Dalam konteks ini, Fadhil menyoroti pihak yang bakal ditunjuk sebagai operator atau pengelola bursa.
“Proses penunjukkan siapa yang menjalankan bursa itu, artinya lembaganya siapa harus transparan. Kami melihat prosesnya kurang transparan. siapa yang ditunjuk pelalsana bursa itu, apakah ICDX, bursa berjangka, atau KPB?” lanjut dia.
3. Jadi Acuan Harga dan Perhitungan Pajak
Terpisah, Pengamat Ekonomi dan Direktur PT Laba Forexindo Berjangka Ibrahim Assuaibi menegaskan, implementasi Bursa CPO di Indonesia ini harus didukung oleh aturan yang ada.
Jangan sampai, bursa CPO ini hanya menitikberatkan pelaku ekspor saja. Sementara aturan yang ada tidak melibatkan lemabaga dan pemangku kepentingan yang lain sehingga Bursa CPO RI gagal menjadi acuan dalam pembentukan harga di pasar internasional.
“Bisa saja, pada saat bursa kemudian sudah siap dibentuk kemudian tidak terjadi referensi harga kemudian nggak jalan nih harganya, nah ini malah jadi boomerang. Pertama jadi boomerang bagi pengusaha atau pemerintah sendiri,” tegasnya.
Senada, Pengamat ekonomi Institute for Development of Economics and Finance (INDEF) Nailul Huda mengatakan, dalam hal implementasinya, Bursa CPO juga harus menjadi acuan bagi lembaga lain seperti perpajakan.
Jangan sampai, acuan nilai transaksi menggunakan bursa CPO RI namun penghitungan pajaknya menggunakan bursa CPO negara lain.

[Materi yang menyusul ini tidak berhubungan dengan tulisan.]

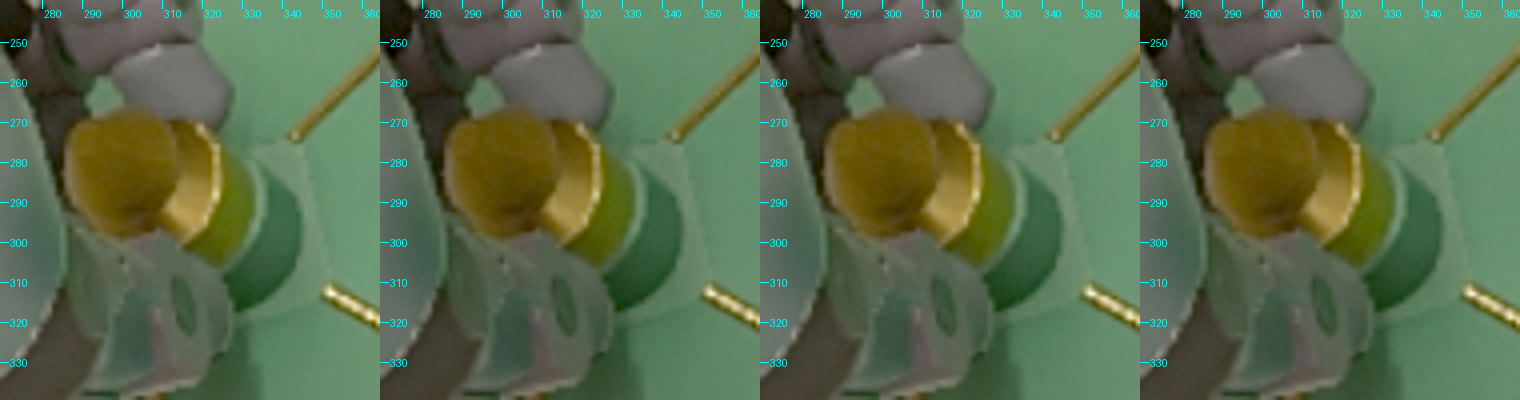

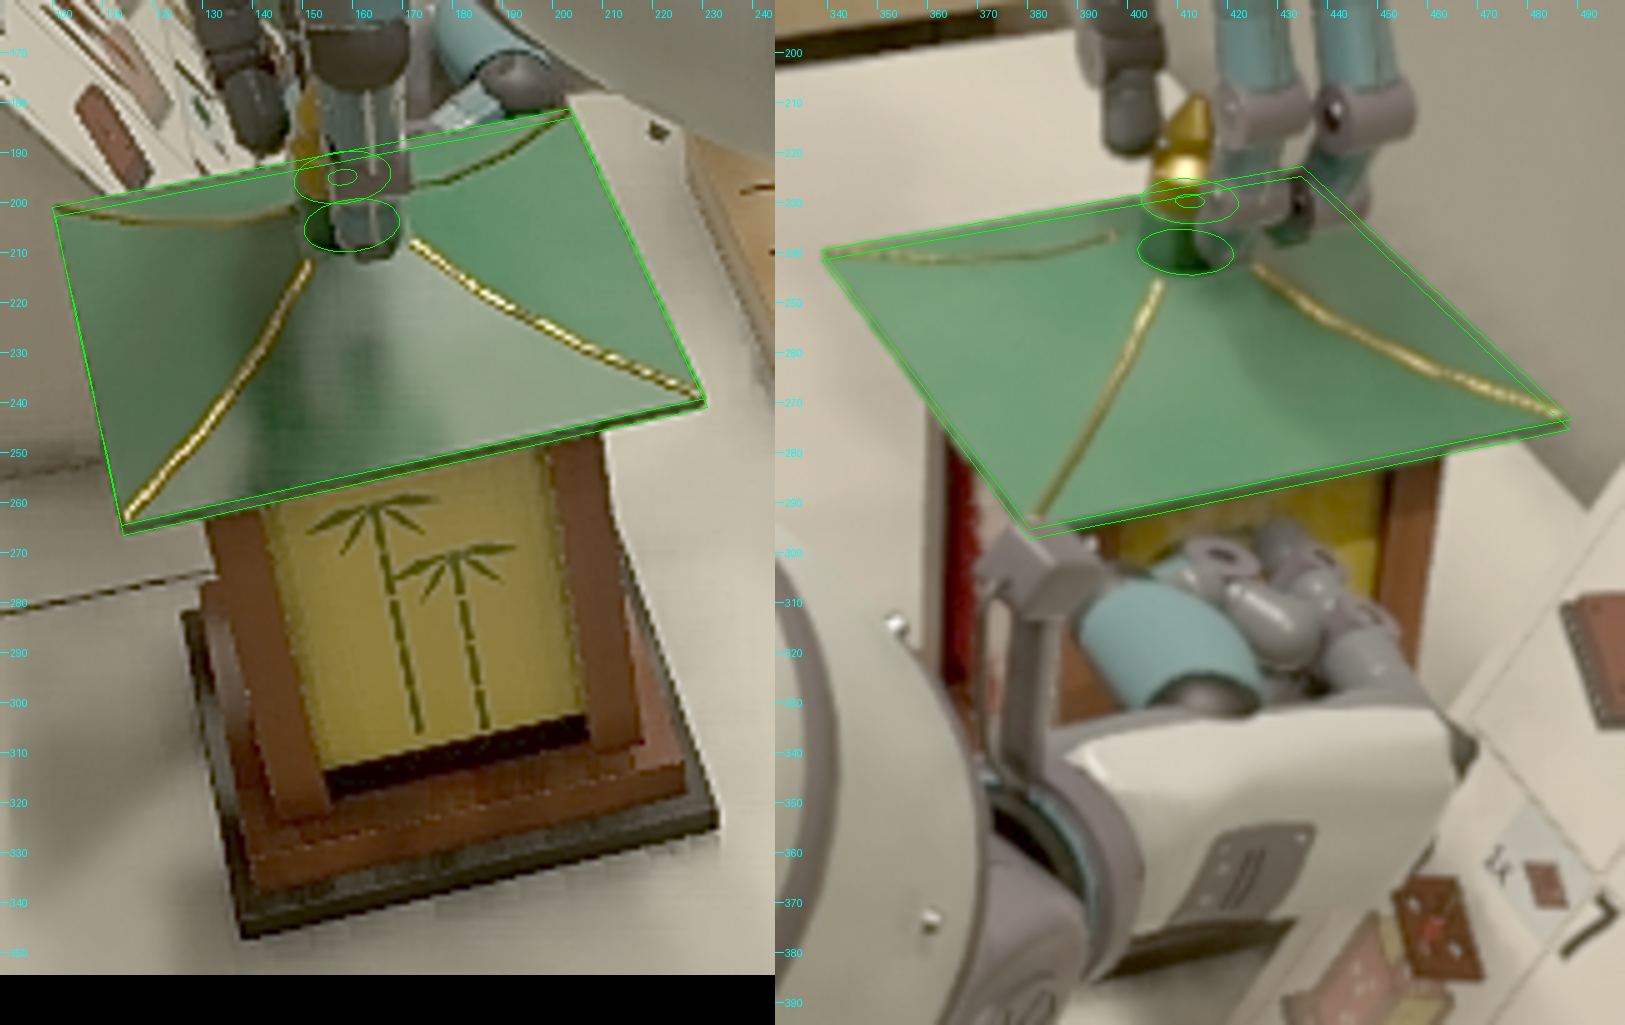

Perlu diketahui, saat ini ada sejumlah bursa sawit yang digunakan sebagai acuan harga sawit internasional yakni Bursa Rotterdam dan Bursa Malaysia.
“Aneh kan kita yang punya komditasnya tapi ketika nggak ada acuan bursanya, kita acuannya ke luar kan Rotterdam dan Malasyia,” tegas dia.
Ia melanjutkan, penggunaan bursa lokal sebagai acuan perhitungan pajak dinilai lebih adil karena harga yang terbentuk lebih mencerminkan situasi pasar lokal di Indonesia sebagai produsen sawit terbesar.
Hal ini berbeda bila perhitungan pajak tetap mengacu pada bursa Rotterdam dan Malaysia. Akan ada bias atau gap perhitungan pajak bila acuan pajak dan acuan harga jual tidak menggunakan satu bursa yang sama.
“Kan sebenarnya ada gap juga antara harga ril dan harga di sana (Rotterdam dan Malaysia). Ketika ada bursa, kan kita bisa meminimalisir gap harga tersebut, meminimalisir gap itu. Di pasar ril segini lho, hitungannya gambarannya sekian. Kalau di Rotterdam beda lagi kan,” simpul dia.